Dün “Demokrasi, Sandık, Kütükler...” başlıklı yazımın sonu şöyle bitiyordu:

“Sonuçta işte bu kütüklerle 29 Mart’ta sandığa gidilecek ve ertesi gün sandıktan artık ne çıkarsa, bir kısmı “Milli irade bize teveccüh etti, demokrasi kazandı” diyecek, bazıları “Seçimlerde hile yapıldı, seçmen kütükleri zaten şaibeliydi” diyecek... Bazıları...

Bundan sonrası yarınki yazımın konusu. Başlığı da “İşsizlik, Açlık, Sandık...”

Arada yine virgül, sonunda yine üç nokta var!”

Evet, “İşsizlik, Açlık, Sandık...” Bunu da noktası virgülüyle okumak gerekiyor... En azından şimdilik, yani 29 Mart öncesi. Ama seçim sonuçları açıklandıktan sonra virgülleri kaldırarak da okuyabilirsiniz. “İşsizlik açlık sandık... Meğer yanılmışız, milletimin keyfi yerinde, ekonomi tıkırındaymış!”

Hani vatandaşın seçimlerde faturayı artan açlık, artan işsizlik nedeniyle bu sorunlara çare bulamayan iktidar partisine kesmesi beklenir ya... Türkiye’de bugün yaşanan açlık ve işsizliğe bakarak, her gün medyaya yansıyan yansımayan olaylara bakarak eğer diyorsanız ki “Bu koşullarda iktidar partisi AKP büyük oy kaybına uğrar...” Seçim sonuçları açıklandığında rahatlıkla itiraf edebilirsiniz: “İşsizlik açlık sandık... Meğer yanılmışız, milletimin keyfi yerinde, ekonomi tıkırındaymış!”

Uzak değil, son bir aylık zaman dilimi içinden sadece birkaç olay:

“İzmir’in Karşıyaka ilçesinde işsiz genç, kendini kanalın üzerinden geçen köprüye asarak intihar etti.”

“Çankırı’da işsiz olduğunu ve eşinin kendisinden ayrılmak istediğini söyleyen C.T (36), intihar etmek için çıktığı Dedeler köprüsünden polisin uzun ikna çabaları sonunda indirildi.”
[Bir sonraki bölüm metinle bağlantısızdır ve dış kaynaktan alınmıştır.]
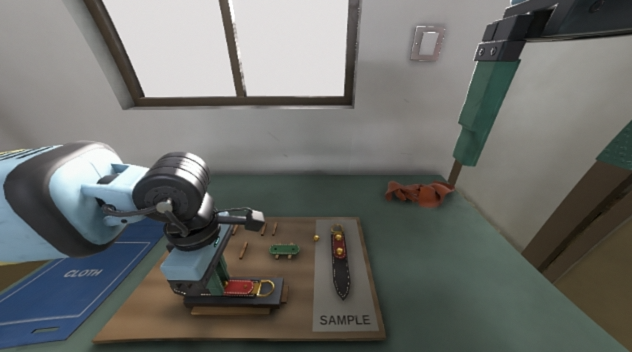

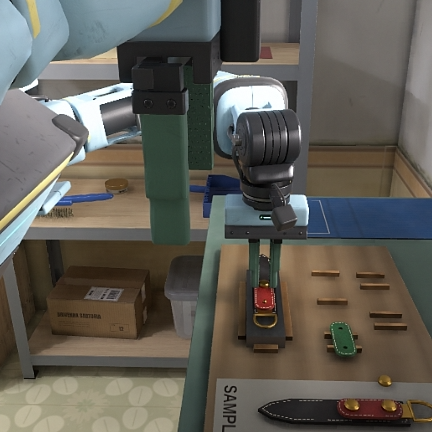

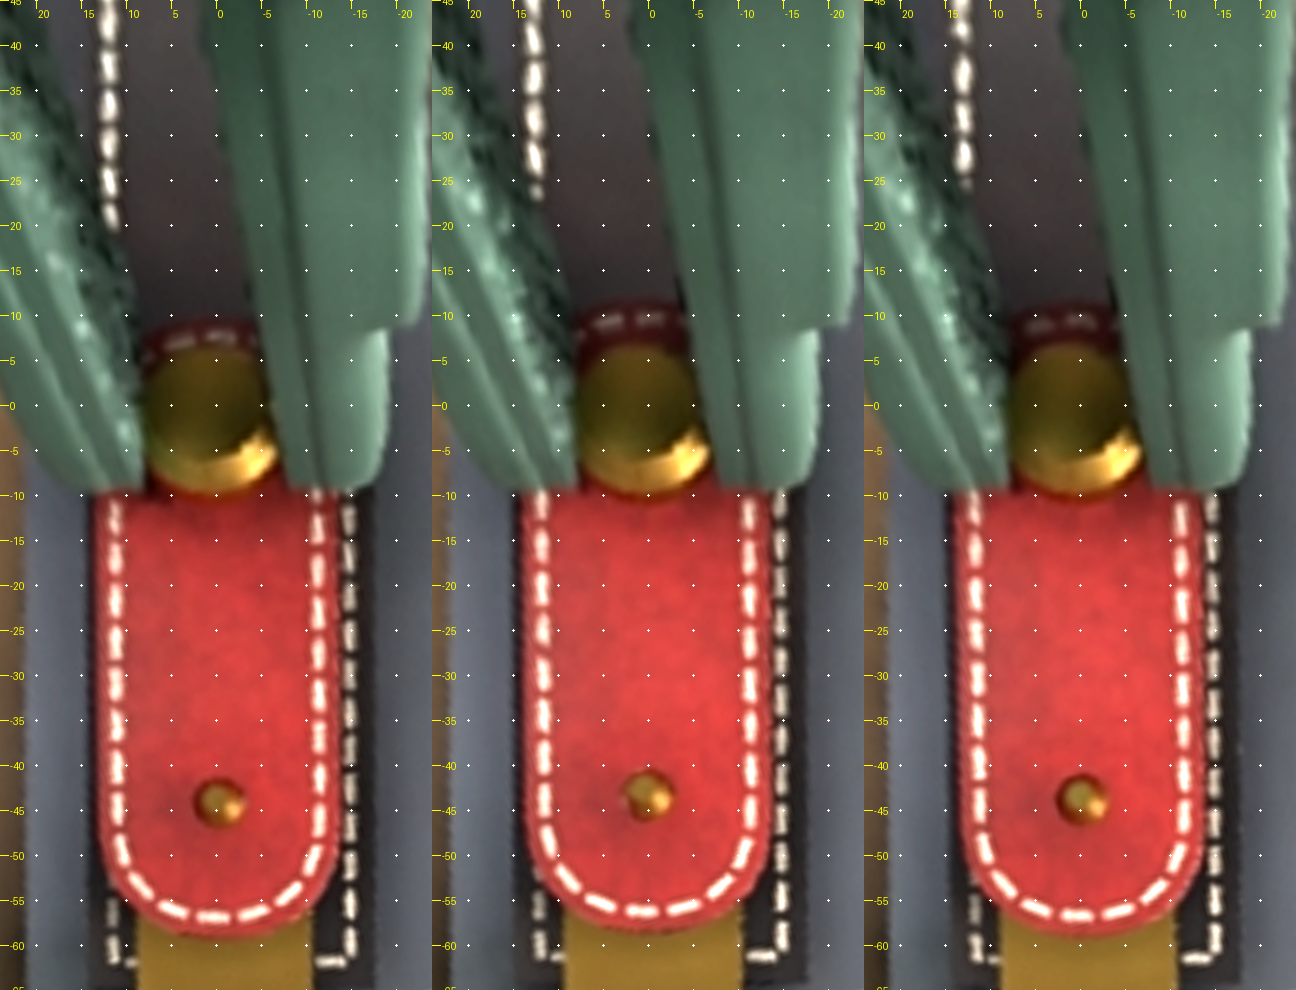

“Kriz nedeniyle borçlarını ödeyemeyince bunalıma giren İETT şoförü, köprüden atlayarak intihar etmek istedi.”

“Aydın mitingi öncesi, ailesinin içine düştüğü maddi sıkıntılar nedeniyle Tayyip Erdoğan’a ‘Allah seçimlerde cezanızı verecek!” diye bağıran çocuk gözaltına alındı. Erdoğan’ın ensesini sıktığı çocuk, çürük ve tırnak izleri nedeniyle rapor aldı.”

“Bakan Veysel Eroğlu kendisinden iş isteyen kadınlara alaylı bir biçimde ‘Evdeki işler yetmiyor mu?’ karşılığını verince ‘Para yetmiyor’ yanıtını aldı...”

“Erdoğan’ın Mersin mitinginde intihar şoku yaşandı. İşsiz olduğunu söyleyen Halil İbrahim Akkuzu, miting alanı kenarındaki elektrik direğine çıkarak intihara kalkıştı.”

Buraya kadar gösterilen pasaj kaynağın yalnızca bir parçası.